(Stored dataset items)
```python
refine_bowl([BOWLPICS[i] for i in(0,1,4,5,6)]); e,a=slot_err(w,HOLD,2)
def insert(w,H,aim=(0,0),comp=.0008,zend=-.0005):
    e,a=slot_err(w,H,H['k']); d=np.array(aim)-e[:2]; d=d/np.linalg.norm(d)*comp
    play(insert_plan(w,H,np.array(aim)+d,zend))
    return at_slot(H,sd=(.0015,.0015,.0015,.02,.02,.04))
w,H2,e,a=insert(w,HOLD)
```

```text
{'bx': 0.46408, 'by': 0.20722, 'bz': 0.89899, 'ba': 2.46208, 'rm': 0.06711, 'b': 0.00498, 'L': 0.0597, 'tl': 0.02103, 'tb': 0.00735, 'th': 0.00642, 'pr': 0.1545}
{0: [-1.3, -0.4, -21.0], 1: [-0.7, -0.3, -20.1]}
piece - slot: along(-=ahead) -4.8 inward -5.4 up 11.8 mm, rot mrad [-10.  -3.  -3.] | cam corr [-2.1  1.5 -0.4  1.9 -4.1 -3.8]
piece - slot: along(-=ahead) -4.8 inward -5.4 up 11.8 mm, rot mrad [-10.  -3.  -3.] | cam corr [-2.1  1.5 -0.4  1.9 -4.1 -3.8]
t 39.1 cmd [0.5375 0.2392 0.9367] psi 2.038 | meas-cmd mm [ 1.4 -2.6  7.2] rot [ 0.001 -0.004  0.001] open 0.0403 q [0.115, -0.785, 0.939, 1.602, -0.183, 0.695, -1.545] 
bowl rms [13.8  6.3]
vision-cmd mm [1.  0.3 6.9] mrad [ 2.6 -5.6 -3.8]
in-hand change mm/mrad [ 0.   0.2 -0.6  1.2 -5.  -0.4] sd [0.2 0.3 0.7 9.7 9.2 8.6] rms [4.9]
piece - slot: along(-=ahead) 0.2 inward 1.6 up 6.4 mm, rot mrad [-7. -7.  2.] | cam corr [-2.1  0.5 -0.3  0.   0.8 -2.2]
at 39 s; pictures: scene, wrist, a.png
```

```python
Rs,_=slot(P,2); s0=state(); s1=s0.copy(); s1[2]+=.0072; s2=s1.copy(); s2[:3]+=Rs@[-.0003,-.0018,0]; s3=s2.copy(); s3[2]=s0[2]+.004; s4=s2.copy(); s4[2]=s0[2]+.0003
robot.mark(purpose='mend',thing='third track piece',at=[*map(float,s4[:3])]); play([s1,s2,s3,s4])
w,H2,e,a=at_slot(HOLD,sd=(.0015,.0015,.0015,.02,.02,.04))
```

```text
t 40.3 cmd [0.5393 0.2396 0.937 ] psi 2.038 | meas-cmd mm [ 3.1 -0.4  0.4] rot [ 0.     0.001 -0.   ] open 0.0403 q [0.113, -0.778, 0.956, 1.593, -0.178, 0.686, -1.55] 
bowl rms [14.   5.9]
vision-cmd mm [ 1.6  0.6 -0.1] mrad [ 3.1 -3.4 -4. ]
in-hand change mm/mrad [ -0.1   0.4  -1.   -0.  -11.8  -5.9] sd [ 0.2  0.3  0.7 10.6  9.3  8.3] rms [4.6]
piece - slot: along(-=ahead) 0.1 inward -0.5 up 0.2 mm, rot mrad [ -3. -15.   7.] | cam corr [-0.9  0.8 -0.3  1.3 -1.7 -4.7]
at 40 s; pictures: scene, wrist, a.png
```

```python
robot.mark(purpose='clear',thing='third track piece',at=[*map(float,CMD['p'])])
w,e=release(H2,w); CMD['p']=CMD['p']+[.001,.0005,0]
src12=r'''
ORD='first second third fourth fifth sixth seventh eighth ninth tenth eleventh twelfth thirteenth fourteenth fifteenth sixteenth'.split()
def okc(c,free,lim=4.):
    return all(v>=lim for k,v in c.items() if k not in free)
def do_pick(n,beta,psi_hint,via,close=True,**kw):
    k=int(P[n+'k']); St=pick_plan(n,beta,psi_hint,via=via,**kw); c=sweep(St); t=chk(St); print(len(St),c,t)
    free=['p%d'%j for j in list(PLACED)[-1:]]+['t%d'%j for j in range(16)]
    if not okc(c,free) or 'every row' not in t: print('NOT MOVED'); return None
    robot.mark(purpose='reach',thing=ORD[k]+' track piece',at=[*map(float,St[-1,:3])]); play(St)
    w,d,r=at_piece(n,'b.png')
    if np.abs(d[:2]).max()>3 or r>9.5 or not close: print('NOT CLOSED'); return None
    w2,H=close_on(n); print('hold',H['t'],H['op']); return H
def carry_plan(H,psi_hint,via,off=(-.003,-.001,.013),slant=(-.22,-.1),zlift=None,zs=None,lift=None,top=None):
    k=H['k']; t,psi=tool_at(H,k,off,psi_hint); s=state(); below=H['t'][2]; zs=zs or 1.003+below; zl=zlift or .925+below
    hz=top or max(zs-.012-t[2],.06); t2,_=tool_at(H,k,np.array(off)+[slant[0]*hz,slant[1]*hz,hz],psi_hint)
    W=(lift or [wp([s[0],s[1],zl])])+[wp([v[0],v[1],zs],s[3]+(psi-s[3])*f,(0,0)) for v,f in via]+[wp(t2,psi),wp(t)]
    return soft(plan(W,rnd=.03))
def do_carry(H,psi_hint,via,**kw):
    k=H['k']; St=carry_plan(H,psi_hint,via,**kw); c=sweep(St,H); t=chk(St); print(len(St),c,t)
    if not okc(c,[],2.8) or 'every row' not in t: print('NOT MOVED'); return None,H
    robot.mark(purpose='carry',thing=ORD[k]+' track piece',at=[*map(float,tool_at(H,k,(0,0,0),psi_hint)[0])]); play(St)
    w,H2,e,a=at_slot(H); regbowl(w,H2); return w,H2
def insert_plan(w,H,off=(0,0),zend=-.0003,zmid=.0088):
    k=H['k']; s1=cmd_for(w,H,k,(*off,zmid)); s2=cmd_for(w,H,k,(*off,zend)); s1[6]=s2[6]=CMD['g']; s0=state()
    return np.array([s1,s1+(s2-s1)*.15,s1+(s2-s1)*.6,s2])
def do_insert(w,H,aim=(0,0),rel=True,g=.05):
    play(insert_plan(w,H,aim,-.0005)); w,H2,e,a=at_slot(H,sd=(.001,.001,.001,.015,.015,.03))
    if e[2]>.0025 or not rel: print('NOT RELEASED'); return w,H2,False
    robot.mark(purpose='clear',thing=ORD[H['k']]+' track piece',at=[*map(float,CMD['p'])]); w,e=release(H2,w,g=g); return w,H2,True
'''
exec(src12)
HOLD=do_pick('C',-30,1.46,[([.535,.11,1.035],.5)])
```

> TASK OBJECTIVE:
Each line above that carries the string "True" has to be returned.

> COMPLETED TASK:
def do_pick(n,beta,psi_hint,via,close=True,**kw):
def do_insert(w,H,aim=(0,0),rel=True,g=.05):
    robot.mark(purpose='clear',thing=ORD[H['k']]+' track piece',at=[*map(float,CMD['p'])]); w,e=release(H2,w,g=g); return w,H2,True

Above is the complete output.